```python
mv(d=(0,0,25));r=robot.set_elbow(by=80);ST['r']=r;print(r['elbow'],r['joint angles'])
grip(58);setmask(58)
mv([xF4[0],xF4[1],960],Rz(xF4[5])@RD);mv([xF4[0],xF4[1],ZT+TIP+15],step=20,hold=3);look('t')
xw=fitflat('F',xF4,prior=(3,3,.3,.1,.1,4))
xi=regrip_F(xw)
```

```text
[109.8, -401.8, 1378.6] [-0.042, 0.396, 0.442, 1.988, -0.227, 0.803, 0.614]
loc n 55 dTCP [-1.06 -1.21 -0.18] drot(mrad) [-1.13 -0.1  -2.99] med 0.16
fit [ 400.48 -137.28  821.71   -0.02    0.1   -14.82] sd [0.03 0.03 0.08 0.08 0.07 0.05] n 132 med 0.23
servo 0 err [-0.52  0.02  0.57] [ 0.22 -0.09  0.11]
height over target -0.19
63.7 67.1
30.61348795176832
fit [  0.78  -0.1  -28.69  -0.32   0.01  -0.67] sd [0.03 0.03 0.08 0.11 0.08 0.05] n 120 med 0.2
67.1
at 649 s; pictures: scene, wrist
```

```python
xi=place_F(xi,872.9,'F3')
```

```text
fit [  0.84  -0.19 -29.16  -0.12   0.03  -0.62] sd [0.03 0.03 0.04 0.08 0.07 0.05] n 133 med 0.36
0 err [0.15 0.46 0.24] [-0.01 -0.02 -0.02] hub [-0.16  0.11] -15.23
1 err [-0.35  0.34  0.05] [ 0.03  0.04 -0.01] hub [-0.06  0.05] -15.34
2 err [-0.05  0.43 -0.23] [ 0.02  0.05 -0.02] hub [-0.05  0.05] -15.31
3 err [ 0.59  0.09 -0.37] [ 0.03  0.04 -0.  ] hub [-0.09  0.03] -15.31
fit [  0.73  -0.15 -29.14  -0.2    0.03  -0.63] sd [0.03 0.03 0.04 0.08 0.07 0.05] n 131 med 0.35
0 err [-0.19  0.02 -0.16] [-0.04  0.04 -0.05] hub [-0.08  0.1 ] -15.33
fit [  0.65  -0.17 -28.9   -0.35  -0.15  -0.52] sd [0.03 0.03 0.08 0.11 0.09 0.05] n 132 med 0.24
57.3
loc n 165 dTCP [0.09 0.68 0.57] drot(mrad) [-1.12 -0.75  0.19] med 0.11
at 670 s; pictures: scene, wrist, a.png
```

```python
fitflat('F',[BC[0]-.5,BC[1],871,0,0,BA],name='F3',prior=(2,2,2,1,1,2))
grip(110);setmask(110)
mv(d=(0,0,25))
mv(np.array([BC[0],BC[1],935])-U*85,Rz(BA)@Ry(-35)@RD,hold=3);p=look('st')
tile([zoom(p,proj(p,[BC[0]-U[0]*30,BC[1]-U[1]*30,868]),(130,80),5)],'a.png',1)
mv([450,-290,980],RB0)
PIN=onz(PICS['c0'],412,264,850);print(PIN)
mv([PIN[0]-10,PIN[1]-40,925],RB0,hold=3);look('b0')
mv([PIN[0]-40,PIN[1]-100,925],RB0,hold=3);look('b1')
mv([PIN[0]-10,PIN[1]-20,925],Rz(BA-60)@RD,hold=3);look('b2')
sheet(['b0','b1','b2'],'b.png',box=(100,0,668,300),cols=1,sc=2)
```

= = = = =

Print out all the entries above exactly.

```python
mv(d=(0,0,25));r=robot.set_elbow(by=80);ST['r']=r;print(r['elbow'],r['joint angles'])
grip(58);setmask(58)
mv([xF4[0],xF4[1],960],Rz(xF4[5])@RD);mv([xF4[0],xF4[1],ZT+TIP+15],step=20,hold=3);look('t')
xw=fitflat('F',xF4,prior=(3,3,.3,.1,.1,4))
xi=regrip_F(xw)
```

```text
[109.8, -401.8, 1378.6] [-0.042, 0.396, 0.442, 1.988, -0.227, 0.803, 0.614]
loc n 55 dTCP [-1.06 -1.21 -0.18] drot(mrad) [-1.13 -0.1  -2.99] med 0.16
fit [ 400.48 -137.28  821.71   -0.02    0.1   -14.82] sd [0.03 0.03 0.08 0.08 0.07 0.05] n 132 med 0.23
servo 0 err [-0.52  0.02  0.57] [ 0.22 -0.09  0.11]
height over target -0.19
63.7 67.1
30.61348795176832
fit [  0.78  -0.1  -28.69  -0.32   0.01  -0.67] sd [0.03 0.03 0.08 0.11 0.08 0.05] n 120 med 0.2
67.1
at 649 s; pictures: scene, wrist
```

```python
xi=place_F(xi,872.9,'F3')
```

```text
fit [  0.84  -0.19 -29.16  -0.12   0.03  -0.62] sd [0.03 0.03 0.04 0.08 0.07 0.05] n 133 med 0.36
0 err [0.15 0.46 0.24] [-0.01 -0.02 -0.02] hub [-0.16  0.11] -15.23
1 err [-0.35  0.34  0.05] [ 0.03  0.04 -0.01] hub [-0.06  0.05] -15.34
2 err [-0.05  0.43 -0.23] [ 0.02  0.05 -0.02] hub [-0.05  0.05] -15.31
3 err [ 0.59  0.09 -0.37] [ 0.03  0.04 -0.  ] hub [-0.09  0.03] -15.31
fit [  0.73  -0.15 -29.14  -0.2    0.03  -0.63] sd [0.03 0.03 0.04 0.08 0.07 0.05] n 131 med 0.35
0 err [-0.19  0.02 -0.16] [-0.04  0.04 -0.05] hub [-0.08  0.1 ] -15.33
fit [  0.65  -0.17 -28.9   -0.35  -0.15  -0.52] sd [0.03 0.03 0.08 0.11 0.09 0.05] n 132 med 0.24
57.3
loc n 165 dTCP [0.09 0.68 0.57] drot(mrad) [-1.12 -0.75  0.19] med 0.11
at 670 s; pictures: scene, wrist, a.png
```

```python
fitflat('F',[BC[0]-.5,BC[1],871,0,0,BA],name='F3',prior=(2,2,2,1,1,2))
grip(110);setmask(110)
mv(d=(0,0,25))
mv(np.array([BC[0],BC[1],935])-U*85,Rz(BA)@Ry(-35)@RD,hold=3);p=look('st')
tile([zoom(p,proj(p,[BC[0]-U[0]*30,BC[1]-U[1]*30,868]),(130,80),5)],'a.png',1)
mv([450,-290,980],RB0)
PIN=onz(PICS['c0'],412,264,850);print(PIN)
mv([PIN[0]-10,PIN[1]-40,925],RB0,hold=3);look('b0')
mv([PIN[0]-40,PIN[1]-100,925],RB0,hold=3);look('b1')
mv([PIN[0]-10,PIN[1]-20,925],Rz(BA-60)@RD,hold=3);look('b2')
sheet(['b0','b1','b2'],'b.png',box=(100,0,668,300),cols=1,sc=2)
```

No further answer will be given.